Thursday, March 13, 2008

I Happen...

Over the years I've had many a panic attack.

It happened in a piano concert once; I was supposed to play "Song of Joy", and I knew it pretty well back to front as I'd been practicing it a lot, so it wasn't that I had just forgotten how to play it. I think that I would have been okay if they hadn't turned all the lights off except for the one that was on me. I know they are all thinking how stupid I look in this itchy brown kilt with it's giant safety pin thing I was made to wear. And who wears long white socks with sandals? I look like a boy dressed up in drag.

I don't even want to play on this white piano; I want to play on the big black one in the corner with the foldy lid that I can see the strings in. Eventually, after what seems like a month, I get up and run off. The stupid audience claps anyway. Like that's going to help. When that didn't improve me I gave up playing. It was easier. I was in a play, another time, when it happened again, but that time wasn't as noticeable apparently. I thought it had been.
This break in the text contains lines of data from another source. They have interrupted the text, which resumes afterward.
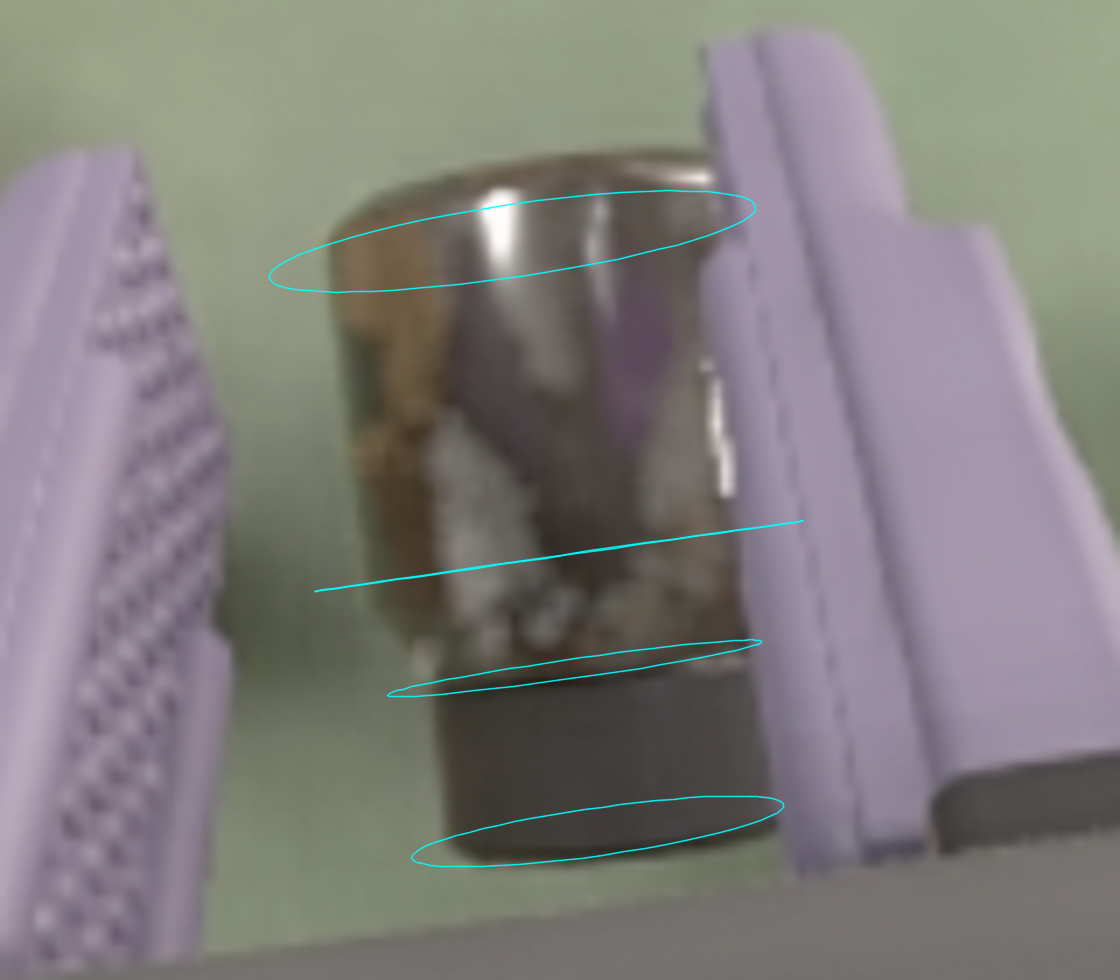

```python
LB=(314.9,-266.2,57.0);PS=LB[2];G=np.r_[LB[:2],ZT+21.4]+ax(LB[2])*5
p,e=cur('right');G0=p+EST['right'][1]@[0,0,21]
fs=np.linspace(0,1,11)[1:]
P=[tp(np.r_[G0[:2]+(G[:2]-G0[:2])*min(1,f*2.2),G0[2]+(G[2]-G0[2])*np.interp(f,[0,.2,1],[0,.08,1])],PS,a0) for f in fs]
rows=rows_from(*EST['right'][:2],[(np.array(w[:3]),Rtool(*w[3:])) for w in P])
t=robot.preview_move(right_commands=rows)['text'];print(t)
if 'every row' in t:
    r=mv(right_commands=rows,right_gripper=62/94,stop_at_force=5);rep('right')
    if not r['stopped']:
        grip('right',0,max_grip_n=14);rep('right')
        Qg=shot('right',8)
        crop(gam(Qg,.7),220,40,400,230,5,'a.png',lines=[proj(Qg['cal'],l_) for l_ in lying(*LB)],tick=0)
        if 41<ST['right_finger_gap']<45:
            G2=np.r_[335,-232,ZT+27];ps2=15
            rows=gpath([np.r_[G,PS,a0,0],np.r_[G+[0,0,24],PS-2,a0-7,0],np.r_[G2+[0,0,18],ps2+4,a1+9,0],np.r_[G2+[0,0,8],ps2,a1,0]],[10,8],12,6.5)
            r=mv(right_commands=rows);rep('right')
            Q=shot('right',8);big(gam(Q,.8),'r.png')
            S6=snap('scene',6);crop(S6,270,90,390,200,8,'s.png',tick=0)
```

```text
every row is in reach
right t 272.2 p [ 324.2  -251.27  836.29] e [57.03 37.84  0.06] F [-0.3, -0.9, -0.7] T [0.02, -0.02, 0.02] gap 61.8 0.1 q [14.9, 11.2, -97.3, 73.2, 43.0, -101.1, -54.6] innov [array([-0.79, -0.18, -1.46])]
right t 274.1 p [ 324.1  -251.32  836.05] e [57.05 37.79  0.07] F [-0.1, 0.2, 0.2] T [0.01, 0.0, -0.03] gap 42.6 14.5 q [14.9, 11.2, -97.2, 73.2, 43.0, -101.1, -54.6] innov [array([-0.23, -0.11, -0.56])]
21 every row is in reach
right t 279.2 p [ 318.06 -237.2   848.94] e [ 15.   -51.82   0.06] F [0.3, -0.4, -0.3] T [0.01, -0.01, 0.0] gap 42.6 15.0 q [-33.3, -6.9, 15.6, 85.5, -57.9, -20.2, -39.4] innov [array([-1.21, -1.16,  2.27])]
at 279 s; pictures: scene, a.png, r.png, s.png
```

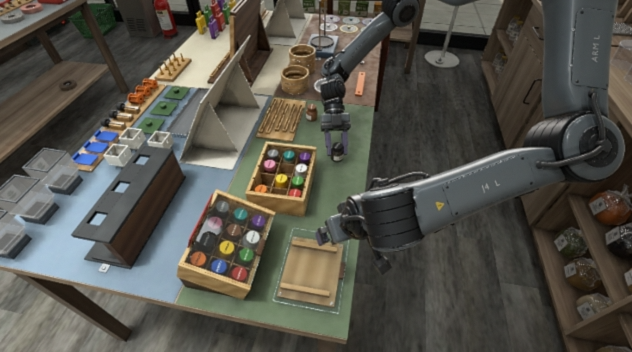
Another time, me and some friends got caught by a security guard geting some 'free' photos from those passport booths you find in shopping centres and I totally freaked out. I don't think I had even entertained the idea that we might have actually gotten caught until we did. Someone who was with me that night reminded me about it recently, telling me who had committed what parts of the crime, and I can honestly say I had completley forgotten about it until she told me what had happened.

So, trying to clarify things, I asked someone else who was there, who told me she recalled me sobbing hysterically at the guard, begging him not to call our parents or the police. Apparently, he had already taken down our names and numbers. I can only guess, now, that he must have felt sorry for me in some way, for reacting in the way that I did. I guess he might never have seen anybody totally disintegrate in front of him, like I did, before then.

In the end, after I had convinced him to let us go, that we had learnt our lesson and knew it was bad and wouldn't do it ever again, I laughted and joked to my friend's and said how lucky it was that my acting skills had kicked in at the vital moment. Very lucky indeed. I reckon I'll do alright if I ever have to go to court.

I think at the time I was trying to put a light spin on who and what my friends had just seen me be, but I remember now just feeling really scared of being 'discovered' for being mental and totally beyond my own control. It wasn't the 'getting-in-trouble part' that bothered me, you realise; it was the suddenly been made aware of 'what-kind-of-person I am part' that was scary. I've never fucked up really badly before but I have had a hard time in the past coming to terms with what I do and how I act when I think that no one is watching me, so much so that when I discover I have been seen being who I am, I am horrified.

There are some things that I have done in my life that I will never tell anyone about. I just hope that the people who have seen me when 'I happen' never show up on my doorstep.